DYSLEXIC children can get their education off to a flying start if they learn to read and write in Welsh rather than English, say experts.
Welsh is one of several languages where spelling and pronunciation are connected by consistent rules, which makes learning the basics simpler for the 10% of children thought to have some form of dyslexia.
But on the other hand, say academics at the University of Wales, Bangor, coping with the eccentric spelling that English uses is even harder for older dyslexics who had learned to write in Welsh than for dyslexics who start off with English.
They also warn that Welsh grammar is more confusing to dyslexics in some respects than English grammar is.
The effect of different languages on dyslexic children will be discussed at a conference in Bangor on Saturday, June 9.
One of the speakers will be Usha Goswami, professor of education at the University of Cambridge.

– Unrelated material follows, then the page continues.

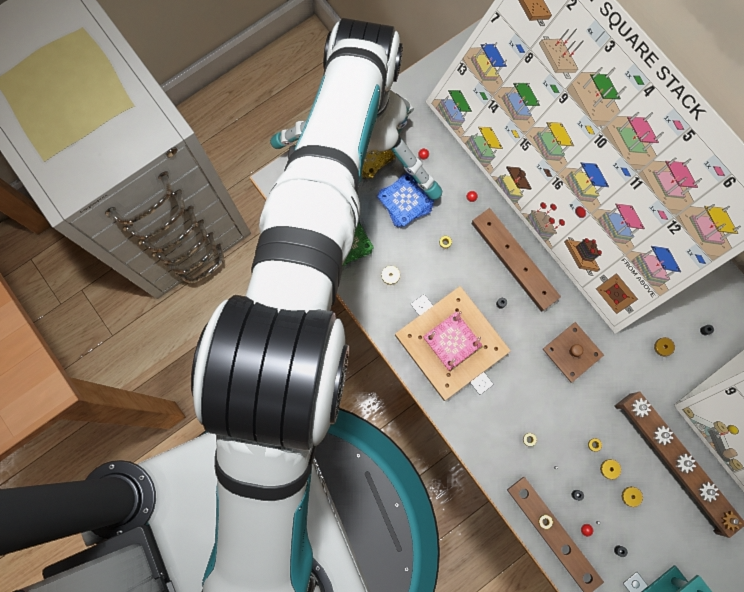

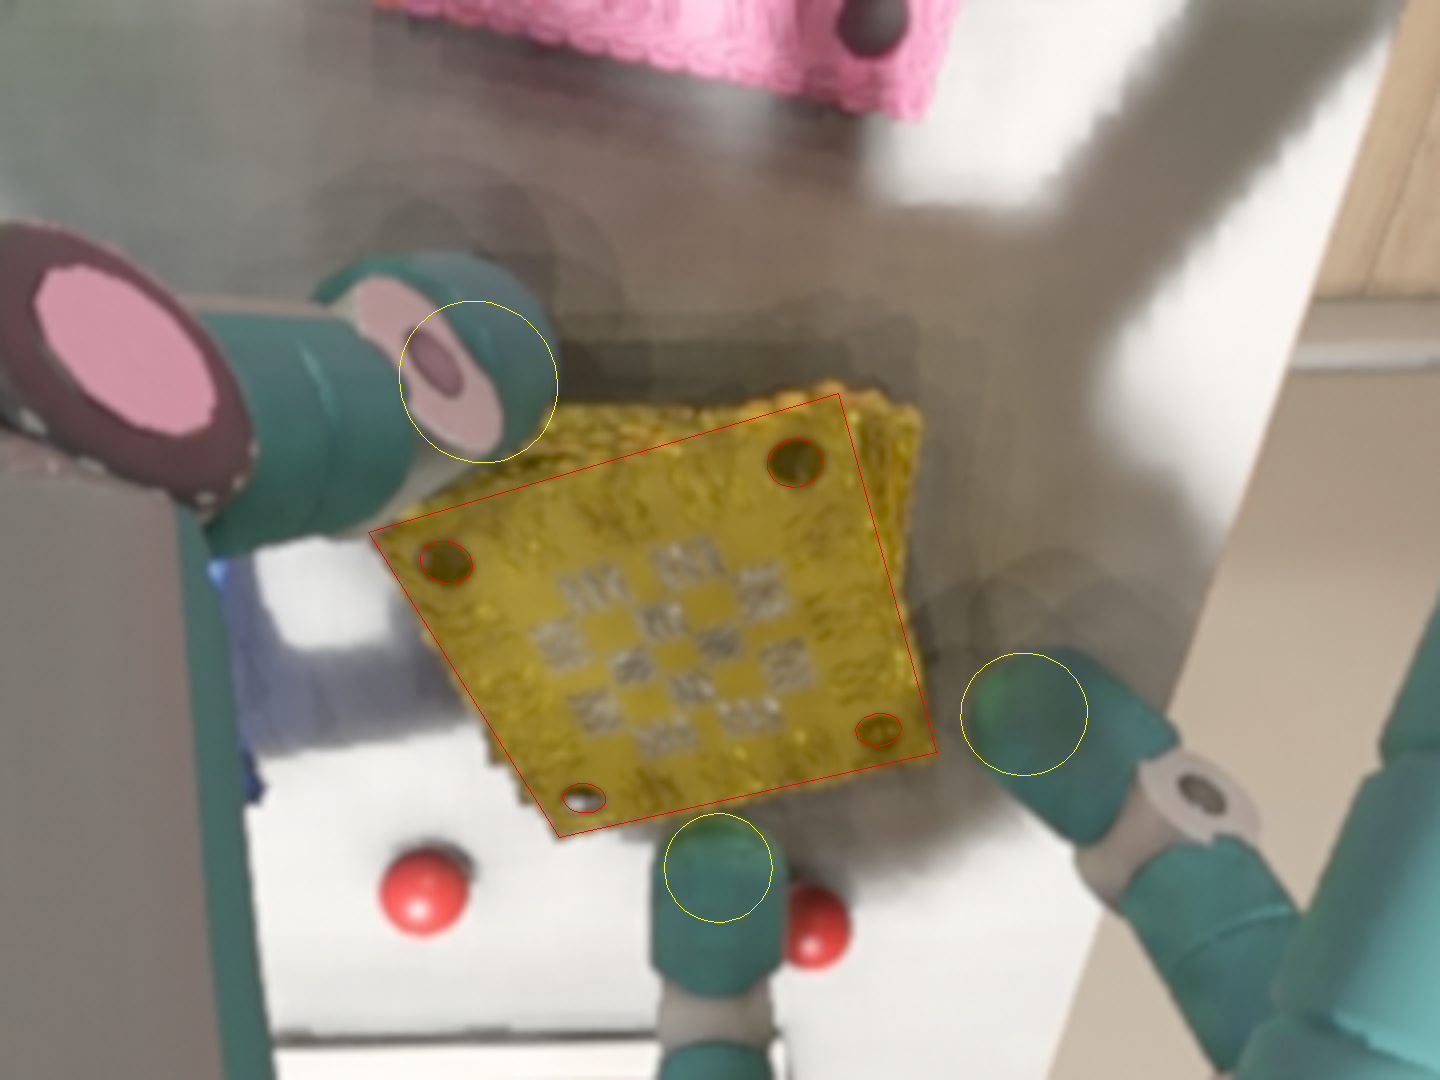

She will talk about how the rhyme and rhythm of nursery rhymes can influence the process of learning to read and spell words, and how this can be affected by dyslexia and by the language that is being learned.
In a session on bilingual teaching and dyslexia, people involved in research in Wales and abroad will be able to exchange information.
The conference is organised by the university’s dyslexia unit and its recently formed centre for the study of bilingualism.
Ann Cooke, acting co-director of the dyslexia unit, said, “If a language has a regular sound-to-spelling system, it is easier to learn for reading and, particularly, spelling.
“It’s easier to get the words off the page and probably to learn the words as well. Welsh is such a language, as are Italian and Spanish.
“English is much more complicated. Children learning both Welsh and English have no problem with the visual side. They can be dyslexic but the symptoms would be less pronounced.”
But she said children who started in Welsh could run into difficulties later.
“Our experience as teachers in the unit is we notice that dyslexic children go on using Welsh spellings for English for a long time.
“In the past they haven’t been picked up (as being dyslexic) until they’re nine or 10 – people said they were having trouble doing English spelling. A trained eye can see where the difficulties are in Welsh as well.”
Children’s progress in Welsh could also hit a snag as they move to more complex grammar.
“We’re beginning to think that Welsh children have more trouble with Welsh grammar than English children have with English grammar.
“One of my colleagues looked at the phrase, ‘He was running’ and found 23 variations in Welsh, counting a lot of obsolete ones.”
Welsh plurals were also inconsistent and confusing to dyslexics, she said.
Her advice to families with a history of dyslexia was only to send their children to Welsh-medium schools if at least one parent spoke Welsh.
Dyslexic children from non-Welsh-speaking homes could struggle with Welsh written work in secondary school and parents would not be able to help and support them effectively.
How English sentences would be written if the language used the strict phonetics of Welsh
Then he was a free man.
Dden hi wos ei ffri man.
The quick brown fox jumps over the lazy dog.
Ddy cwic brawn ffocs jymps owfer ddy leisi dog.
To be or not to be: that is the question.
Tw bi o not tw bi: ddat is ddy cwestiyn.
A little of what you fancy does you good
Ei lityl of wot iew ffansi dys iew gwd.